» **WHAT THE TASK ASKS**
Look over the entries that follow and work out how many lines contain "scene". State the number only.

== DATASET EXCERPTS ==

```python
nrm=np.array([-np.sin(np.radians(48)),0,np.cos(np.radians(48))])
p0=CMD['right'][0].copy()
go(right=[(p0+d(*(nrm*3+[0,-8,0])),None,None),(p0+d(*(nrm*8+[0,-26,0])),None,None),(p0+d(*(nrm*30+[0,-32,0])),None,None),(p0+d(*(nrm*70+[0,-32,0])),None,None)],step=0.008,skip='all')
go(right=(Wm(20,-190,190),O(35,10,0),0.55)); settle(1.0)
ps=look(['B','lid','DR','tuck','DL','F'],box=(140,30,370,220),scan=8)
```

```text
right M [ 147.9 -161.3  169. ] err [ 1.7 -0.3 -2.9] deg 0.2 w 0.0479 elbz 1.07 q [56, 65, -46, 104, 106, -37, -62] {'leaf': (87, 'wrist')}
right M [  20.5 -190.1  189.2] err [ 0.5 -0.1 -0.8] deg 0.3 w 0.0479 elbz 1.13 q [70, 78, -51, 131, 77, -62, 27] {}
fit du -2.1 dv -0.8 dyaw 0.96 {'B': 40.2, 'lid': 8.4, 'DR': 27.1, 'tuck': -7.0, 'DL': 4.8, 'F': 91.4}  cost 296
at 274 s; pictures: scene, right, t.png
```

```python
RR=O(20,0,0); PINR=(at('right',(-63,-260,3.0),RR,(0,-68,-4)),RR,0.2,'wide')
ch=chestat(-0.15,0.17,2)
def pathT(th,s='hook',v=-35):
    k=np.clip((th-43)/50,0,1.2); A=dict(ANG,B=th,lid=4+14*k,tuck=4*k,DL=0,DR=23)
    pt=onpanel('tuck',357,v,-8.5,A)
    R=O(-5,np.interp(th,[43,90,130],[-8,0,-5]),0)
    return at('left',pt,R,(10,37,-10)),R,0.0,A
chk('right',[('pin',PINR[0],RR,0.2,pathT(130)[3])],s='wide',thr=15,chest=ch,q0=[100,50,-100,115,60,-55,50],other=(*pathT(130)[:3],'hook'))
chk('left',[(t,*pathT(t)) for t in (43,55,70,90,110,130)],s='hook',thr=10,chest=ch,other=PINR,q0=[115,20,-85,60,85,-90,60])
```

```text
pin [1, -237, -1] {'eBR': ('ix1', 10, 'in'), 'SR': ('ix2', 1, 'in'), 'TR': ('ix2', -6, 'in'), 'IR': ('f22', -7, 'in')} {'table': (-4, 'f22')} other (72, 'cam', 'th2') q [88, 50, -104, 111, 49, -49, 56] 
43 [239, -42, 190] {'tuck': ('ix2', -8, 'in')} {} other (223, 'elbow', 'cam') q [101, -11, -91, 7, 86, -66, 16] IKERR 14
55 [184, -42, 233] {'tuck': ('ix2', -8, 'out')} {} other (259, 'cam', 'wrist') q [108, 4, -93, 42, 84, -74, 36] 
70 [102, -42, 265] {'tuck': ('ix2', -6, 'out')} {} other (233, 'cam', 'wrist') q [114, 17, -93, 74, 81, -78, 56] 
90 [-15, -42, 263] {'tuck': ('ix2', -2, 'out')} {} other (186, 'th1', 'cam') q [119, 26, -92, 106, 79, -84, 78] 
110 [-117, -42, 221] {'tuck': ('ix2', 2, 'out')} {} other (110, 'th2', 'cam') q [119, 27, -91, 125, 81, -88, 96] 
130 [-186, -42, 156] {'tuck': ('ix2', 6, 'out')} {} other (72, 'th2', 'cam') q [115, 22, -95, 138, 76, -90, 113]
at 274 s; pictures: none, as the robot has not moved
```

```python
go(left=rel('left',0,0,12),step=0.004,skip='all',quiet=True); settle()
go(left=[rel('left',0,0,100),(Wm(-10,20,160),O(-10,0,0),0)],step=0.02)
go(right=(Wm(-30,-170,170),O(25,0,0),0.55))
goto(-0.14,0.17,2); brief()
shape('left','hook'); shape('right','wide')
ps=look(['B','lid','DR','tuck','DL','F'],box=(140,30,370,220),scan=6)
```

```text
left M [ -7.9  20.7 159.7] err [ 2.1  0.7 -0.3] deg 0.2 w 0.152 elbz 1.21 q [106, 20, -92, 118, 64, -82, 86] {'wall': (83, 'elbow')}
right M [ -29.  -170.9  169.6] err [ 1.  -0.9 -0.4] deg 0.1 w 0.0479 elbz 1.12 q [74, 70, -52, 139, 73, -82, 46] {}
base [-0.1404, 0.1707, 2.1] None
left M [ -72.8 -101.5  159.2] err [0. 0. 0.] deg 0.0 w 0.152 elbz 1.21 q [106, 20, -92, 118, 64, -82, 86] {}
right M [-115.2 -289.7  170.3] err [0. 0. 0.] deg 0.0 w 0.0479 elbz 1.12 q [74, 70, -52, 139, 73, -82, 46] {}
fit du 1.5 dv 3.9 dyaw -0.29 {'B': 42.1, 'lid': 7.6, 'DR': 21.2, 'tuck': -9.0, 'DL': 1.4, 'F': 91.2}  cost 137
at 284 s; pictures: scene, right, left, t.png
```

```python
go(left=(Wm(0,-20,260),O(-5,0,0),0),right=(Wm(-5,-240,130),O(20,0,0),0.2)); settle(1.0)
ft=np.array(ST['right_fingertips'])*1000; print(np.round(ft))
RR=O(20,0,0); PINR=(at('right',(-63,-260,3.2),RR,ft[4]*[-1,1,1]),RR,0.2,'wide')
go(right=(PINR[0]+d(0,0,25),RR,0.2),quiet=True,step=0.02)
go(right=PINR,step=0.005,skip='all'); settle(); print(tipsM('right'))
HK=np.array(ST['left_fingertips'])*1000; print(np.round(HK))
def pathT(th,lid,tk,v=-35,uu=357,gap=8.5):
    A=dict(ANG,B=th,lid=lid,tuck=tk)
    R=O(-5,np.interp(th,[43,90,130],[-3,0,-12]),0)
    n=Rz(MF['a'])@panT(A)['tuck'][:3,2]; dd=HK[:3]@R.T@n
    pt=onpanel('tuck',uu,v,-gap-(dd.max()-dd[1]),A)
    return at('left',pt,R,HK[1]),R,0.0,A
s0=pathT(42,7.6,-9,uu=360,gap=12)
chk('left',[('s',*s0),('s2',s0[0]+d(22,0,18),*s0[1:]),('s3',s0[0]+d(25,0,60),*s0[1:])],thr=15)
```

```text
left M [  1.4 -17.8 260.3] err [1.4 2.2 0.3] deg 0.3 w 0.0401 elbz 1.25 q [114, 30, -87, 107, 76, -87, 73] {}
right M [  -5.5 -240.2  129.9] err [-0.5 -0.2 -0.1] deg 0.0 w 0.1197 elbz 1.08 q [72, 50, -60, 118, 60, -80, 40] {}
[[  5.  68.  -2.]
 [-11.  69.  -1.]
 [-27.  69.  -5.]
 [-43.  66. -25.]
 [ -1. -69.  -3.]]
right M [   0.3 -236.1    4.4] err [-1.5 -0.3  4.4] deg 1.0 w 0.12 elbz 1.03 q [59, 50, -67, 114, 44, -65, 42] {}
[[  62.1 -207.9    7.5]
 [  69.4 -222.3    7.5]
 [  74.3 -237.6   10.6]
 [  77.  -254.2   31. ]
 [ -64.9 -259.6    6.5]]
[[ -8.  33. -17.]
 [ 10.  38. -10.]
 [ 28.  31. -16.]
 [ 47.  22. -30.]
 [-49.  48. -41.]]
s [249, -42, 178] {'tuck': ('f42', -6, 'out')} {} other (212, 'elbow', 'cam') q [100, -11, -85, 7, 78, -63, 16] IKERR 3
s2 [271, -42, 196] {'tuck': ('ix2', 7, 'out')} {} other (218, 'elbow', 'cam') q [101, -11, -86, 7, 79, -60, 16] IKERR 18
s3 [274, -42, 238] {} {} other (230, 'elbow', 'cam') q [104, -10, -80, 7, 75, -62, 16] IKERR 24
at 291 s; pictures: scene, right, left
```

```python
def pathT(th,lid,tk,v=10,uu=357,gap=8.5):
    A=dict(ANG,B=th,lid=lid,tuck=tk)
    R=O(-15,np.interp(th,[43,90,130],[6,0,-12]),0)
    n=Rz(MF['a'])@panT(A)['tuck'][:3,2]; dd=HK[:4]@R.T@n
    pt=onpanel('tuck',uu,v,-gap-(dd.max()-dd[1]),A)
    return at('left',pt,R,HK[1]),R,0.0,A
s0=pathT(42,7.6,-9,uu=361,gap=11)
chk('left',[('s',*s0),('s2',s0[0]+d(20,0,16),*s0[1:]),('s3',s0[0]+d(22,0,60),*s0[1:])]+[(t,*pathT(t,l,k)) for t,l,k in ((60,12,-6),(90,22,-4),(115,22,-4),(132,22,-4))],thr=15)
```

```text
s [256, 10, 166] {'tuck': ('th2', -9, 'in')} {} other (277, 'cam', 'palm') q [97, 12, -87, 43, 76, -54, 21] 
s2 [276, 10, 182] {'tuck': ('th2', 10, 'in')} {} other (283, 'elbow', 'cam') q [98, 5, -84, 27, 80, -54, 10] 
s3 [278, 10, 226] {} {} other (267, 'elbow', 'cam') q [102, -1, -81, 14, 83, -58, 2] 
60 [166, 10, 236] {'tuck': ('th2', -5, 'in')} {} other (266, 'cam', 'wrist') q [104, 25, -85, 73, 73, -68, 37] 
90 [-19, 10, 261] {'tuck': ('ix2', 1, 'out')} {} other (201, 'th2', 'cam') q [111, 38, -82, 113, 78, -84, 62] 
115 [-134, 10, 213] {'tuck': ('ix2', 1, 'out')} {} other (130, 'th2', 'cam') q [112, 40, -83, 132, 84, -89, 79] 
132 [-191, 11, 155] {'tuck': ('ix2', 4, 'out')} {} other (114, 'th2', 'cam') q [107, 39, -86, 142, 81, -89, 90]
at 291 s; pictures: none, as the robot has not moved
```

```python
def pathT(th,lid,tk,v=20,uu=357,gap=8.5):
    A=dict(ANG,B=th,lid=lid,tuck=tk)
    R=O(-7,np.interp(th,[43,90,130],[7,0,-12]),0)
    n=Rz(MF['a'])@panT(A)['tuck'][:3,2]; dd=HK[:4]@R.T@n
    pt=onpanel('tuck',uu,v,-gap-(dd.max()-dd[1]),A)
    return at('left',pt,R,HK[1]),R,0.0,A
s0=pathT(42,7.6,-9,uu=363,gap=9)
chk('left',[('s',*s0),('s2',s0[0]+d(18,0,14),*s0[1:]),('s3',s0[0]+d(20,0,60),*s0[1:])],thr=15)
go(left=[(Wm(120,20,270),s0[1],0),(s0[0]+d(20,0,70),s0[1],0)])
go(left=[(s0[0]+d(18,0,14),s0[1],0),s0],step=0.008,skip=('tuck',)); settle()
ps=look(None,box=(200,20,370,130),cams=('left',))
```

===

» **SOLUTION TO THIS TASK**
3